Satuan Kerja Khusus Pelaksana Kegiatan Usaha Hulu Minyak dan Gas Bumi (SKK Migas) berharap ada kepastian dasar hukum bagi SKK Migas lewat rencana revisi Undang Undang Minyak dan Gas Bumi (RUU Migas). Pasalnya, SKK Migas yang dibentuk sebagai pengganti BP Migas yang dibubarkan Mahkamah Konstitusi (MK) pada 2012 silam kini hanya mengacu pada Peraturan Presiden (Perpres). Ketentuan tersebut tepatnya termuat dalam Perpres Nomor 9 Tahun 2013 tentang Penyelenggaraan Pengelolaan Kegiatan Usaha Hulu Minyak dan Gas Bumi.
Hal tersebut diungkapkan Deputi Dukungan Bisnis SKK Migas, Murdo Guntoro dalam Webinar "Mencari Bentuk Ideal Lembaga Pengganti SKK Migas" yang diselenggarakan atas Kerja Sama FH UII dengan pusat Studi Hukum Energi (Pushenergi). Murdo Guntoro mengatakan, setiap model pengelolaaan lembaga dalam mengelola sumber daya migas memiliki masalah sendiri. Adapun pemerintah perlu mempertimbangkan dengan matang dalam membentuk lembaga khusus atau diberikan kewenanganya pada BUMN
"Kami mengharapkan pemerintah mempertimbangkan sendiri sendiri dengan mengukur kemapuan negara dalam pengelolaan sdm migas apabila negara memiliki kemampuan untuk mengelola sumber daya migas konsensi bisa diberikan oleh BUMN," kata Murdo melalui siaran pers, Minggu (6/12/2020). Jika pemerintah belum bisa mengelola sumber daya alam migas maka dinilainya bisa membentuk lembaga khusus yang mana ada kepastian hukum. "Namun, kalau pemerintah belum mengelola sendiri sumber daya alam migas maka konsesisnya diberikan BUMN dan badan usah lainnya," katanya.
Kendati demikian, mengelola industri migas tidaklah mudah, hal ini dikarenakan adanya tantangan pada sektor hulu yang mana masih perlu diperbaiki dalam menggenjot hasil migas. "Ini memiliki tantangan tidak mudah karena cenderung produkis migas menurun, tapi permintaan menjngkat. Hal inilah peranan lembaga mengelola migas bisa menyelesaikan hambatan pada industri migas," tutur dia. Sementara, Pengamat Ekonomi Energi UGM Fahmy Radhi menambahkan, bahwa SKK Migas hanya bisa dibubarkan melalui perubahan atau revisi UU Nomor 22 Tahun 2011 tentang Migas.
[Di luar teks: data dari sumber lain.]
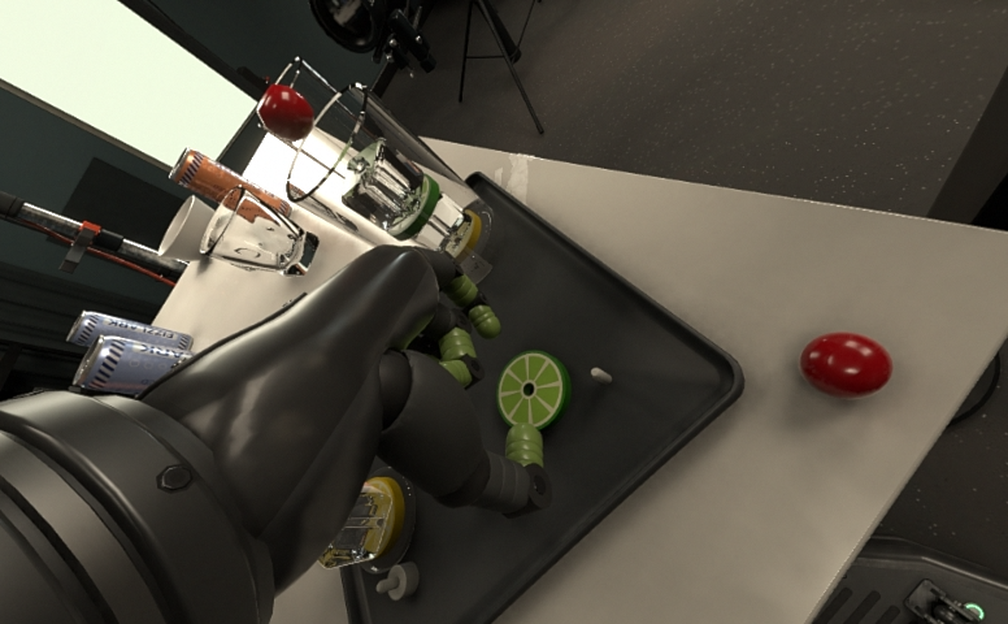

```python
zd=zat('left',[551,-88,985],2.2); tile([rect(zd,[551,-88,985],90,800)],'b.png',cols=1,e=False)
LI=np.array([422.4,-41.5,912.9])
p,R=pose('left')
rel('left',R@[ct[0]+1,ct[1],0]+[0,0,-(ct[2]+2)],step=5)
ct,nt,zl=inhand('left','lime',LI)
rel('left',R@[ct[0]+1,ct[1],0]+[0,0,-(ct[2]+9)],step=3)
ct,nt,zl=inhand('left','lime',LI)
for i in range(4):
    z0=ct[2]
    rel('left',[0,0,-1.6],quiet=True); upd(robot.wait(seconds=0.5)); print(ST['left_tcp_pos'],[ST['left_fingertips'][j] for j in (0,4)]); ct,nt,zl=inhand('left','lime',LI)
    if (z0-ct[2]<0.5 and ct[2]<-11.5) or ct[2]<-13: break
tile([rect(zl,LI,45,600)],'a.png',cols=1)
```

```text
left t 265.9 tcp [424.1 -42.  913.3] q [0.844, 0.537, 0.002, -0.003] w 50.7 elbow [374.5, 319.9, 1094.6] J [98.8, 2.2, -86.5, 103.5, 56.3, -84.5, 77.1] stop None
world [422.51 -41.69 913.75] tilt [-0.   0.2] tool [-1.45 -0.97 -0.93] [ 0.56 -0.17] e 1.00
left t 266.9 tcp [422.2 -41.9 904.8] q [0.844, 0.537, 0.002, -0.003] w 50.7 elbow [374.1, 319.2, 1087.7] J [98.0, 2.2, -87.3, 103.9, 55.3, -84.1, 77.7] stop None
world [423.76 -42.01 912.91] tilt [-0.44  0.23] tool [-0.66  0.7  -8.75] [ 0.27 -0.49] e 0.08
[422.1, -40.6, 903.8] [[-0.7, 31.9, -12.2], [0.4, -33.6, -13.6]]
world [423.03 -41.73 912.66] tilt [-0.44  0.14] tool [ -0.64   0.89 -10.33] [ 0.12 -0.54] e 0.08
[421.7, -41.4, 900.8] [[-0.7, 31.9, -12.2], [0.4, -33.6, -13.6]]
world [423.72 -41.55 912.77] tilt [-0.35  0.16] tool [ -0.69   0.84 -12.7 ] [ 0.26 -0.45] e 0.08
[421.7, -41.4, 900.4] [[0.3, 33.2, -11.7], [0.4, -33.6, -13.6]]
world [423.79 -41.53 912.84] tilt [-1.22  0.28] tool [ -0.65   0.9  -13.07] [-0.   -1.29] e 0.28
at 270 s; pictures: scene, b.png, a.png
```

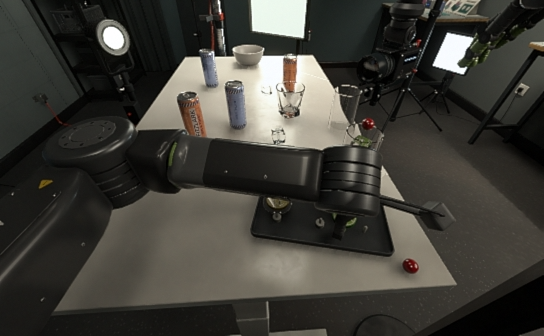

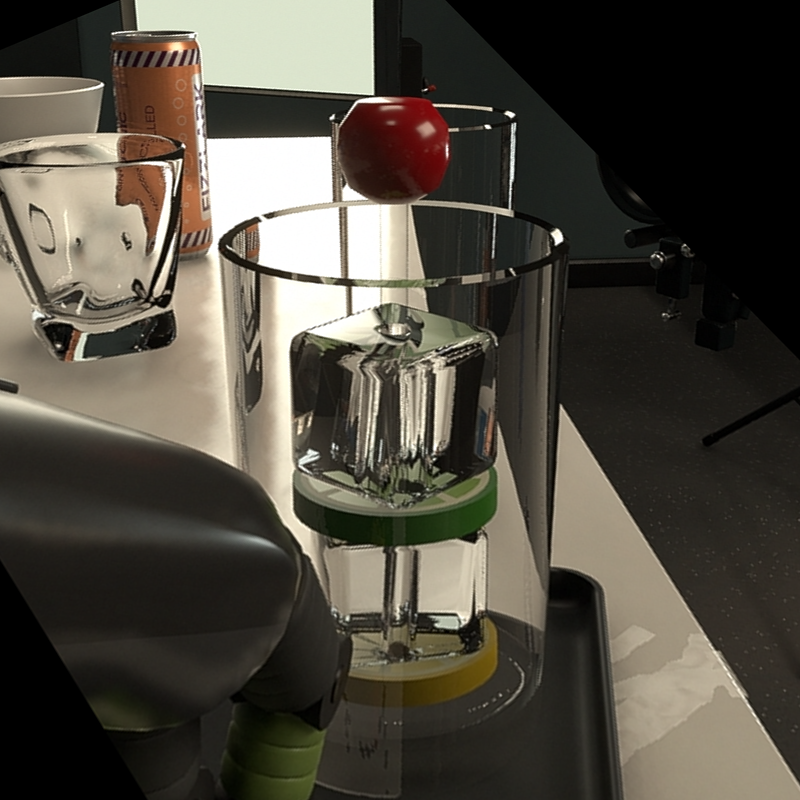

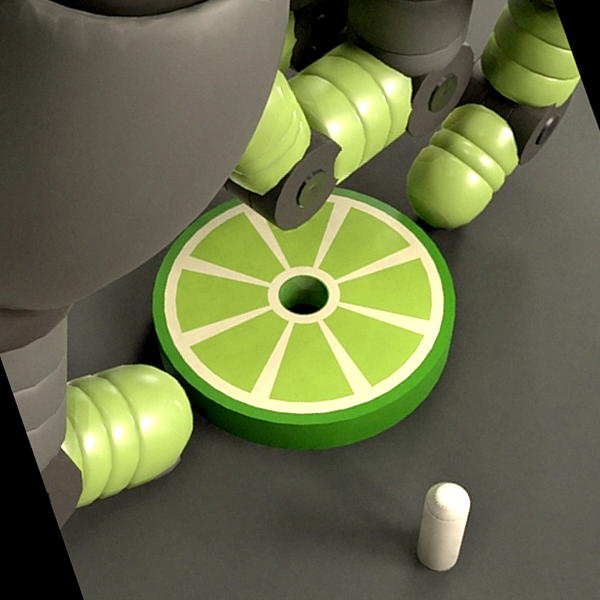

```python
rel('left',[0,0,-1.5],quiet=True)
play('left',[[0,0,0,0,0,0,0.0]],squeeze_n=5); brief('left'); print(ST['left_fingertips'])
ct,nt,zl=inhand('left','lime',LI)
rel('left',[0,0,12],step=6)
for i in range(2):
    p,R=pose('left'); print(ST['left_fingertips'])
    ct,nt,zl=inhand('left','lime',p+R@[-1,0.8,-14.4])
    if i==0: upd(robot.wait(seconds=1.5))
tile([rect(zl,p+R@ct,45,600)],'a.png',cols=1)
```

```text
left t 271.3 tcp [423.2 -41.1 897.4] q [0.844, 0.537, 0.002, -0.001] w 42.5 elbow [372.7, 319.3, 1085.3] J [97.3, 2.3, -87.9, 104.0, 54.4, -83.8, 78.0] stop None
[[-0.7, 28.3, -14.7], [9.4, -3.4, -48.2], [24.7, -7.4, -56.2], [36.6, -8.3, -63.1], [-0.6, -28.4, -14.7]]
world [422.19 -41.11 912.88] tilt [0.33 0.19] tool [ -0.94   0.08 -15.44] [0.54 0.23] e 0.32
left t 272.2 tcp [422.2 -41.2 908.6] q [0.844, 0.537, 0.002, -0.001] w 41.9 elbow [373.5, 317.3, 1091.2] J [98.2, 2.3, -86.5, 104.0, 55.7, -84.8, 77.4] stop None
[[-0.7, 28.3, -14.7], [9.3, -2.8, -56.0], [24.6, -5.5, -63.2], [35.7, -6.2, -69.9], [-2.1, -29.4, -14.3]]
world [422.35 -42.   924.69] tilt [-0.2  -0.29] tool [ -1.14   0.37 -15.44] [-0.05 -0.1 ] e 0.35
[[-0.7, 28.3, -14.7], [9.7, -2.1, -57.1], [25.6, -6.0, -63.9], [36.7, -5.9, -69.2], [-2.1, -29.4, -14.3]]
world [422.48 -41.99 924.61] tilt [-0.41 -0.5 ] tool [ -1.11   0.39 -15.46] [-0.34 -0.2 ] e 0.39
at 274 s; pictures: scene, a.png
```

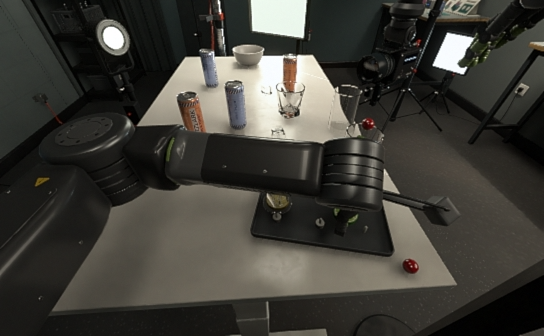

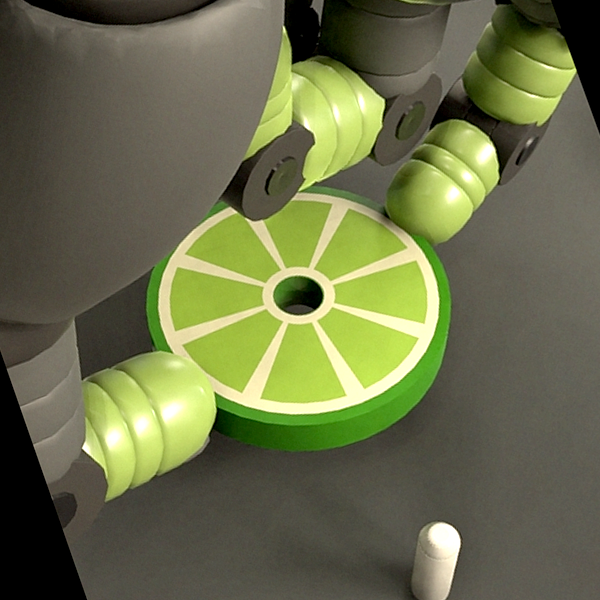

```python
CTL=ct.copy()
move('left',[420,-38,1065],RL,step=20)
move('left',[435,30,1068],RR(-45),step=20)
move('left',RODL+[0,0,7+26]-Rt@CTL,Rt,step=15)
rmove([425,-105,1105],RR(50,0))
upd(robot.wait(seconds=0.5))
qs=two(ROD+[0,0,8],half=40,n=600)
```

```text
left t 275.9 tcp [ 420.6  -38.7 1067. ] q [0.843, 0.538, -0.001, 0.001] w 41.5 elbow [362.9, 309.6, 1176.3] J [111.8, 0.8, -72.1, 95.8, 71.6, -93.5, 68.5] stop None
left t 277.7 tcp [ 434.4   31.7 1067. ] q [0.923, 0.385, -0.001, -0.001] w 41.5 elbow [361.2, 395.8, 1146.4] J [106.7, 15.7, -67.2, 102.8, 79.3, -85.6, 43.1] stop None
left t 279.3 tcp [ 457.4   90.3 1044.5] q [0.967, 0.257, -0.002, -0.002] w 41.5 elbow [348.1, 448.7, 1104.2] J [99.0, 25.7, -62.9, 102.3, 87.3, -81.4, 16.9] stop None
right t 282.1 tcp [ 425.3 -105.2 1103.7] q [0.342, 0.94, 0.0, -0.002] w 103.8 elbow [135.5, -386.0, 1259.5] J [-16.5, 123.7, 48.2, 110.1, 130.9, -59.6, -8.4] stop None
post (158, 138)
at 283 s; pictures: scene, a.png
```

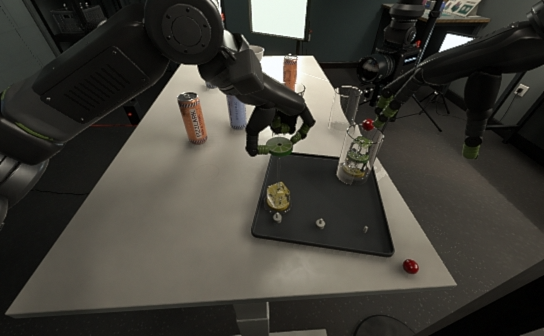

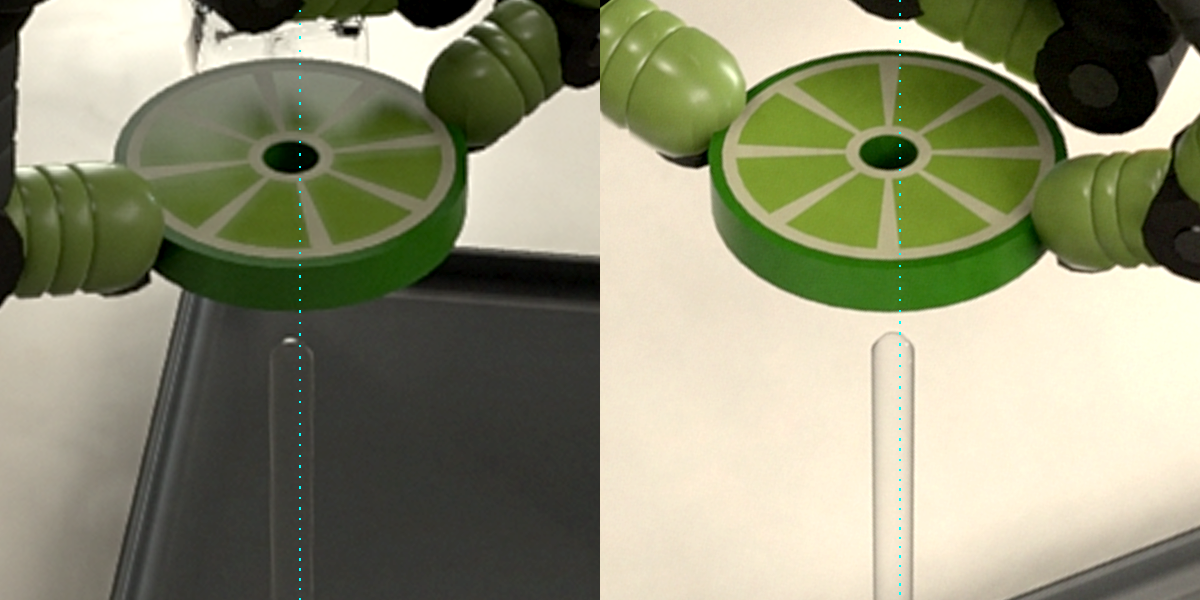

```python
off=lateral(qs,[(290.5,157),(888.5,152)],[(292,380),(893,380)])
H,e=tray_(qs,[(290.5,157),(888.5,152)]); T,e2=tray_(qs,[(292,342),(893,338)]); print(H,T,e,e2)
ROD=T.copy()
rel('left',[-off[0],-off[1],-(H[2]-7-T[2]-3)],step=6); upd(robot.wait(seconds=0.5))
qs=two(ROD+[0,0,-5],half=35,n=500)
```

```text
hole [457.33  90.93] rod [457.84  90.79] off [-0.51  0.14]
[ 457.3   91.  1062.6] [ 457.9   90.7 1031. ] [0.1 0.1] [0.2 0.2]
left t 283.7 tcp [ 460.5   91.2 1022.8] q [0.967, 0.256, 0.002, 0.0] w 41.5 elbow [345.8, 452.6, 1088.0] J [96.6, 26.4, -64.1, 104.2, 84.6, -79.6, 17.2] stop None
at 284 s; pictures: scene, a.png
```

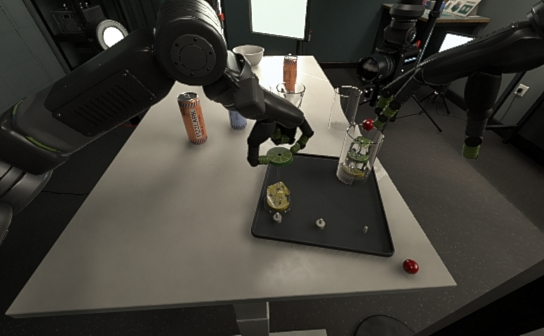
Menurutnya, saat ini yang terpenting adalah mengubah SKK Migas menjadi BUMN Khusus di sektor hulu migas. Fahmy bilang, selama ini kewenangan SKK Migas sangat besar dan memicu moral hazard. Salah satunya mengenai pengembalian cost recovery. “Kewenangan untuk pengembalian cost recovery, itu sangat rawan korupsi. Di awal awal itu hampir semua biaya yang dikeluarkan investor harus diganti dengan persetujuan SKK Migas dan itu banyak moral hazard,” ujar Fahmy dalam webinar FH UII, Sabtu (5/12).
Fahmy pun mendorong agar SKK Migas bisa menjadi BUMN Khusus. Ada sejumlah urgensi mengenai hal tersebut. Pertama, revisi UU Migas sudah menggantung di DPR RI selama tujuh tahun. Sehingga selama itu pula kepastian hukum SKK Migas belum jelas. Kedua, UU Cipta Kerja tidak mengatur penggantian SKK Migas menjadi BUMN Khusus.
Menurutnya, kekosongan perundangan tersebut menyebabkan ketidakpastian bagi investor dan peran SKK Migas tidak optimal. “Dengan BUMN Khusus, SKK Migas akan lebih lincah, karena dia bisnis yang mengelola keuangan. Kalau sekarang ini semua cashflow ke Kemenkeu, dana yang digunakan juga dana APBN, harus mengajukan seperti kementerian lain, ini jadinya birokrasi, bukan bisnis,” jelasnya. Sementara itu, mantan Wakil Menteri ESDM Rudi Rubiandini juga mengusulkan adanya perubahan SKK Migas menjadi BUMN Khusus. Caranya yakni melalui revisi UU Migas.
“Tentunya harus dibereskan dulu UU nya, baru di Omnibus Law. Bagaimana sesegera mungkin UU 22 Tahun 2011 ini diperbaiki,” pungkasnya.